Однако, это серьезное заблуждение. Как раз в таких местах и бывают бездонные ямины, прикрытые ковром из болотных трав.
Мы пошли по маршруту, который наметил Зосима. Противник видеть нас не мог, так как за нашими спинами находился наш островок-спаситель, поросший кустарником и хилыми деревцами. Это обстоятельство воодушевляло. Чего нельзя сказать о пути.
Только теперь мы поняли, что раньше были семечки, а не трудности. Временами мы брели в грязи по грудь, продвигаясь вперед со скоростью сонной черепахи. А еще приходилось тащить плотики, которые казались неподъемными.

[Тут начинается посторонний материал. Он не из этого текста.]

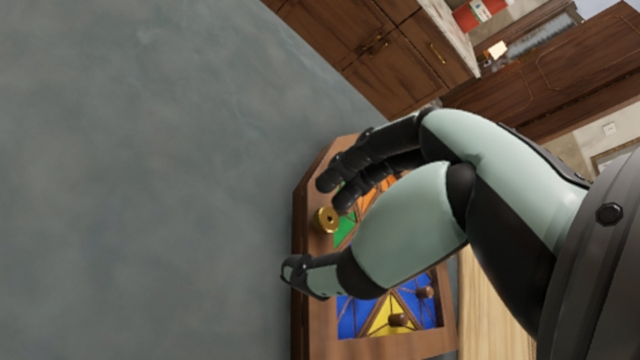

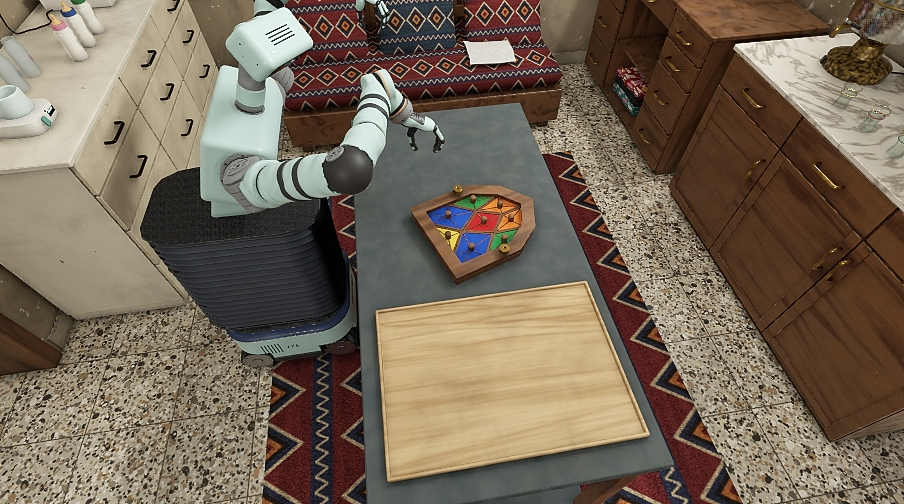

Хорошо, что Зосима предложил нам раздеться до исподнего. Так сопротивление движению было меньше.
Свои шмотки мы приспособили на головах, а я еще тащил на своей бестолковке и сидор с остатками харчей плюс два ружья с боезапасом. В общем, из меня получилась картина Репина «Двуногий ишак на пленере».

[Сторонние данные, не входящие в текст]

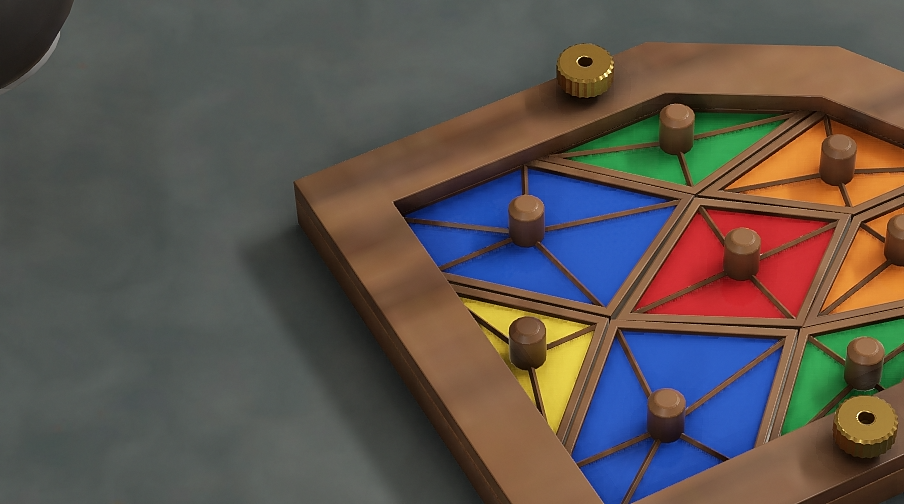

Мы брели, брели, брели, а наша вожделенная цель – клочок суши, покрытый растительностью, казалось, не приближался, а отодвигался все дальше и дальше. Я уже начал сомневаться, что мы когда-нибудь туда дойдем.
Нашу команду возглавлял Зосима. Я не стал возражать, когда он занял место поводыря – у него была хорошо развита интуиция на опасность. А уж болота он знал, как никто другой. Вернее, не знал, а чувствовал их коварную сущность и удачно избегал расставленные по пути ловушки в виде бездонных ямин.
Так было в прошлый раз, два года назад, когда мы драпали через болотистую местность от нехороших людишек, так шло и сейчас. Каким-то сверхъестественным чутьем определяя, куда нужно направить стопы и вдобавок пробуя слегой надежность грунта впереди, Зосима лавировал по болоту как парусная шхуна под вражеским обстрелом.
Мы брели за ним, стараясь идти след в след. Я шел замыкающим. Нам почему-то казалось, что самое слабое звено – это Идиомыч. Но он, на удивление, держался молодцом. То есть, ни разу не оступился и плелся за Зосимой словно привязанный.